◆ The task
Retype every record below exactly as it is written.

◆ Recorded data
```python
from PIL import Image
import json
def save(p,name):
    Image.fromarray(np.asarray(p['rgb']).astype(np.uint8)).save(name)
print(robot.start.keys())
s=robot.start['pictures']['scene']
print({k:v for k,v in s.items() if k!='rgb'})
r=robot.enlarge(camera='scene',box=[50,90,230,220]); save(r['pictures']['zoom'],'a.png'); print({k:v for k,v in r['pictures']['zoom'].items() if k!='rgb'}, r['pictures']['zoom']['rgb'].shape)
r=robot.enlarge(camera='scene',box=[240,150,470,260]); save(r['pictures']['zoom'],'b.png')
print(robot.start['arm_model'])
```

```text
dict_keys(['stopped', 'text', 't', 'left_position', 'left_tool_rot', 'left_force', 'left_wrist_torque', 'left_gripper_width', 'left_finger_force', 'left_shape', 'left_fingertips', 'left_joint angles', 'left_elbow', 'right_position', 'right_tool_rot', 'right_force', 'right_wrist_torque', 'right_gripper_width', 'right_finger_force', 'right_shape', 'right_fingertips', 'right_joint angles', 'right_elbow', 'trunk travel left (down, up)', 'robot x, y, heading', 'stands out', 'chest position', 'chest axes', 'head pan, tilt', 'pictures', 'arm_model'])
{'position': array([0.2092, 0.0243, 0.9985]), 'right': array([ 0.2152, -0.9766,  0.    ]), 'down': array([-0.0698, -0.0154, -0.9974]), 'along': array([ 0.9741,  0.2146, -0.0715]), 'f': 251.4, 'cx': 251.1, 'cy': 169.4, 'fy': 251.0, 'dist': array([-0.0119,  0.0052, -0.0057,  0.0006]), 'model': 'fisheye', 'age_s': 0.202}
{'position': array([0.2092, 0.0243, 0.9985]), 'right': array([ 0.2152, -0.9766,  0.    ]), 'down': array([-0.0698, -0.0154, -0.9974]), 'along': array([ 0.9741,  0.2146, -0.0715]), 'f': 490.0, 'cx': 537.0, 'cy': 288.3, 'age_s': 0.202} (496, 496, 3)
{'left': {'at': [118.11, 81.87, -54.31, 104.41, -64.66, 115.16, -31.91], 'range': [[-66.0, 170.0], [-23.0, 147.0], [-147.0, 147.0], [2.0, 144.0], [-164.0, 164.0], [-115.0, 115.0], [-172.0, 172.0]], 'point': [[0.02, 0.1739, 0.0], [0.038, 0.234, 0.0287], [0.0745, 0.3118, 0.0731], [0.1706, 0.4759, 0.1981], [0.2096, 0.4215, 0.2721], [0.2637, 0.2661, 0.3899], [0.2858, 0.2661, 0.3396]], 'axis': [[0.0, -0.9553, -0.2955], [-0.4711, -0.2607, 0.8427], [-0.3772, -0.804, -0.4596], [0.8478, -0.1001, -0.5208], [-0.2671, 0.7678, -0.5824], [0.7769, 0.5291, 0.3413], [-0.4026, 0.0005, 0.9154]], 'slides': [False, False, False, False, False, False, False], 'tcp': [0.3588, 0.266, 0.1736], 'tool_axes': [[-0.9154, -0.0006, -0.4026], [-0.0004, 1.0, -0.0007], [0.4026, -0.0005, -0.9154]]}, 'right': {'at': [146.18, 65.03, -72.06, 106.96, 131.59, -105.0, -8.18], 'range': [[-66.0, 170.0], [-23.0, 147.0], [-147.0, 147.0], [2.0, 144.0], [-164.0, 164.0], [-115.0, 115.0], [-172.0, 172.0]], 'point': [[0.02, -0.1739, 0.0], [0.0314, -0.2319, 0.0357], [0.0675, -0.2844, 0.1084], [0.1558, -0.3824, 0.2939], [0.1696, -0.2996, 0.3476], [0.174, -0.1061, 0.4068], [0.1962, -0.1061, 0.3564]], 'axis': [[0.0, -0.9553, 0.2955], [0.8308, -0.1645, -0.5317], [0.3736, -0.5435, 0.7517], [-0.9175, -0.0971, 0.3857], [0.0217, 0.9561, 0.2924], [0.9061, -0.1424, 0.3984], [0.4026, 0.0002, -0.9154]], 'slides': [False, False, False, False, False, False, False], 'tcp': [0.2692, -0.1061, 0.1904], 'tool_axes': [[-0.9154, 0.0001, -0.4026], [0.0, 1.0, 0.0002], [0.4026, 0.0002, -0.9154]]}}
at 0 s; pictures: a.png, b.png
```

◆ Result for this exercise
```python
from PIL import Image
import json
def save(p,name):
    Image.fromarray(np.asarray(p['rgb']).astype(np.uint8)).save(name)
print(robot.start.keys())
s=robot.start['pictures']['scene']
print({k:v for k,v in s.items() if k!='rgb'})
r=robot.enlarge(camera='scene',box=[50,90,230,220]); save(r['pictures']['zoom'],'a.png'); print({k:v for k,v in r['pictures']['zoom'].items() if k!='rgb'}, r['pictures']['zoom']['rgb'].shape)
r=robot.enlarge(camera='scene',box=[240,150,470,260]); save(r['pictures']['zoom'],'b.png')
print(robot.start['arm_model'])
```

```text
dict_keys(['stopped', 'text', 't', 'left_position', 'left_tool_rot', 'left_force', 'left_wrist_torque', 'left_gripper_width', 'left_finger_force', 'left_shape', 'left_fingertips', 'left_joint angles', 'left_elbow', 'right_position', 'right_tool_rot', 'right_force', 'right_wrist_torque', 'right_gripper_width', 'right_finger_force', 'right_shape', 'right_fingertips', 'right_joint angles', 'right_elbow', 'trunk travel left (down, up)', 'robot x, y, heading', 'stands out', 'chest position', 'chest axes', 'head pan, tilt', 'pictures', 'arm_model'])
{'position': array([0.2092, 0.0243, 0.9985]), 'right': array([ 0.2152, -0.9766,  0.    ]), 'down': array([-0.0698, -0.0154, -0.9974]), 'along': array([ 0.9741,  0.2146, -0.0715]), 'f': 251.4, 'cx': 251.1, 'cy': 169.4, 'fy': 251.0, 'dist': array([-0.0119,  0.0052, -0.0057,  0.0006]), 'model': 'fisheye', 'age_s': 0.202}
{'position': array([0.2092, 0.0243, 0.9985]), 'right': array([ 0.2152, -0.9766,  0.    ]), 'down': array([-0.0698, -0.0154, -0.9974]), 'along': array([ 0.9741,  0.2146, -0.0715]), 'f': 490.0, 'cx': 537.0, 'cy': 288.3, 'age_s': 0.202} (496, 496, 3)
{'left': {'at': [118.11, 81.87, -54.31, 104.41, -64.66, 115.16, -31.91], 'range': [[-66.0, 170.0], [-23.0, 147.0], [-147.0, 147.0], [2.0, 144.0], [-164.0, 164.0], [-115.0, 115.0], [-172.0, 172.0]], 'point': [[0.02, 0.1739, 0.0], [0.038, 0.234, 0.0287], [0.0745, 0.3118, 0.0731], [0.1706, 0.4759, 0.1981], [0.2096, 0.4215, 0.2721], [0.2637, 0.2661, 0.3899], [0.2858, 0.2661, 0.3396]], 'axis': [[0.0, -0.9553, -0.2955], [-0.4711, -0.2607, 0.8427], [-0.3772, -0.804, -0.4596], [0.8478, -0.1001, -0.5208], [-0.2671, 0.7678, -0.5824], [0.7769, 0.5291, 0.3413], [-0.4026, 0.0005, 0.9154]], 'slides': [False, False, False, False, False, False, False], 'tcp': [0.3588, 0.266, 0.1736], 'tool_axes': [[-0.9154, -0.0006, -0.4026], [-0.0004, 1.0, -0.0007], [0.4026, -0.0005, -0.9154]]}, 'right': {'at': [146.18, 65.03, -72.06, 106.96, 131.59, -105.0, -8.18], 'range': [[-66.0, 170.0], [-23.0, 147.0], [-147.0, 147.0], [2.0, 144.0], [-164.0, 164.0], [-115.0, 115.0], [-172.0, 172.0]], 'point': [[0.02, -0.1739, 0.0], [0.0314, -0.2319, 0.0357], [0.0675, -0.2844, 0.1084], [0.1558, -0.3824, 0.2939], [0.1696, -0.2996, 0.3476], [0.174, -0.1061, 0.4068], [0.1962, -0.1061, 0.3564]], 'axis': [[0.0, -0.9553, 0.2955], [0.8308, -0.1645, -0.5317], [0.3736, -0.5435, 0.7517], [-0.9175, -0.0971, 0.3857], [0.0217, 0.9561, 0.2924], [0.9061, -0.1424, 0.3984], [0.4026, 0.0002, -0.9154]], 'slides': [False, False, False, False, False, False, False], 'tcp': [0.2692, -0.1061, 0.1904], 'tool_axes': [[-0.9154, 0.0001, -0.4026], [0.0, 1.0, 0.0002], [0.4026, 0.0002, -0.9154]]}}
at 0 s; pictures: a.png, b.png
```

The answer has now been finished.